Nachdem der BFH klargestellt hat, dass ein persönliches Vertrauensverhältnis nicht in jedem Fall erforderlich ist, sondern die Tätigkeit des Arztes ein notwendiger Bestandteil einer planvollen und den Regeln der ärztlichen Kunst entsprechenden Heilbehandlung sein muss, dürfte die Auffassung der Finanzverwaltung, honorar- und konsiliarärztliche Tätigkeiten seien umsatzsteuerpflichtig, nicht länger zu halten sein.

Konsiliarärzte sind fester Bestandteil der Klinikleistung

Vereinfachung in die Diskussion bringt auch folgende Tatsache: Der Konsiliararzt wird regelmäßig zugezogen, wenn das vorhandene ärztliche Personal einer Klinik eine Zweitmeinung benötigt oder bestimmte fachliche Kompetenzen gebraucht werden, die die Klinik nicht vorhält.

Die Tätigkeit des Konsiliararztes stellt somit einen notwendigen Bestandteil einer planvollen und lege artis durchgeführten Heilbehandlung dar und ist damit umsatzsteuerfrei. Gleiches gilt für die Tätigkeit als Honorararzt.

Wie berichtet soll die Tätigkeit des Honorararztes im Rahmen des Versorgungsstrukturgesetzes durch eine Reform des Krankenhausentgeltgesetzes legalisiert werden, bzw. bestehende Zweifel an der Zulässigkeit sollen beseitigt werden.

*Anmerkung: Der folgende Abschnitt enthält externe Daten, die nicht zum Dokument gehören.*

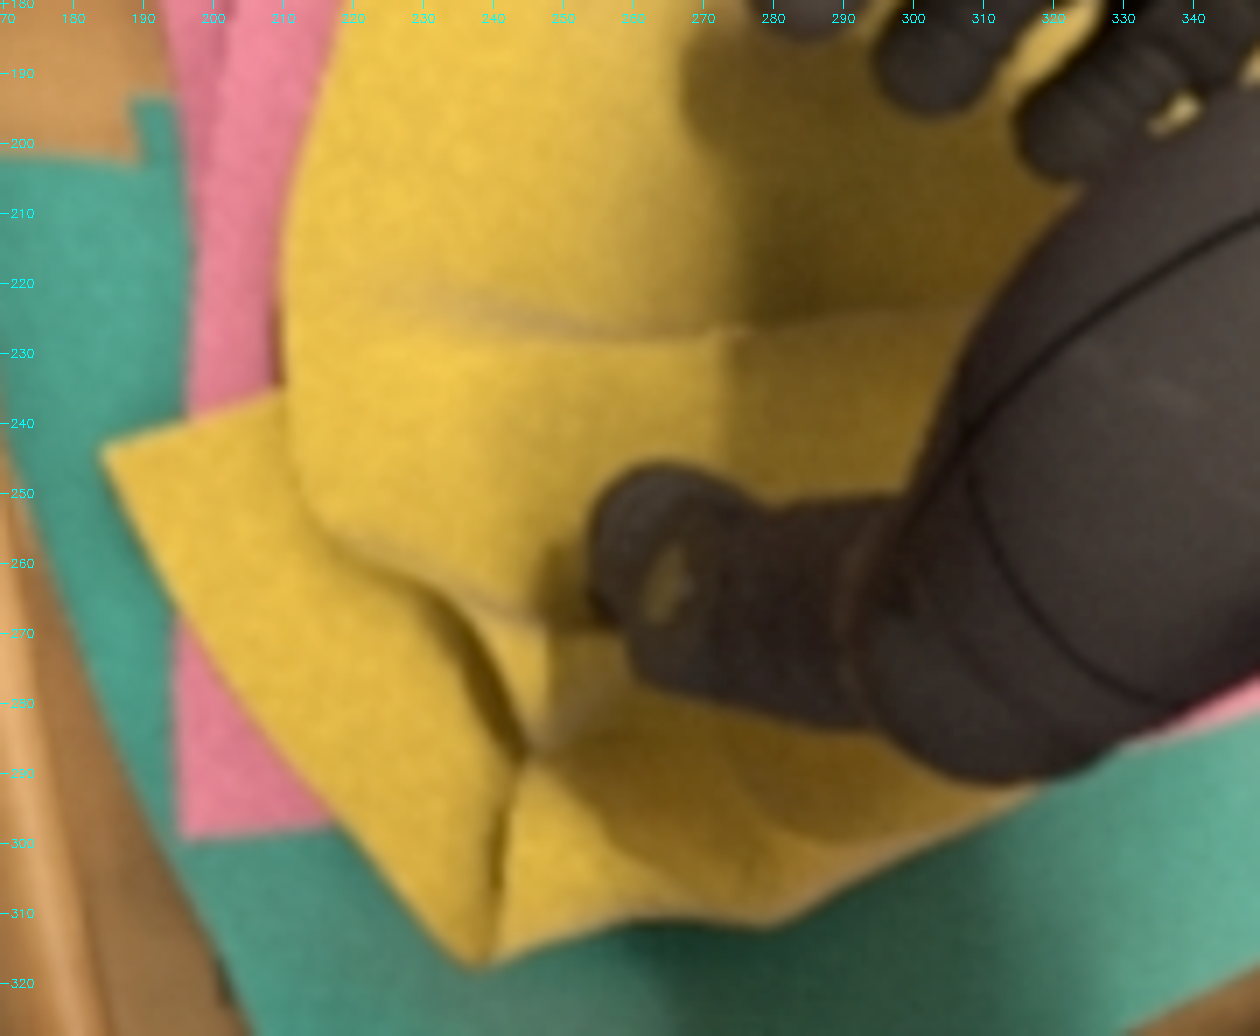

Dass die Tätigkeit des Honorararztes im Rahmen eines ordnungsgemäßen Klinikbetriebes erfolgt, der wiederum eine planvolle Heilbehandlung lege artis zum Inhalt hat, dürfte außer Zweifel stehen.

Zur Person: Dietmar Sedlaczek ist Steuerberater und Fachanwalt für Medizinrecht. Er betreibt eine Kanzlei für Medizin- und Steuerrecht in Berlin und ist Partner des Steuerberaterverbunds Metax.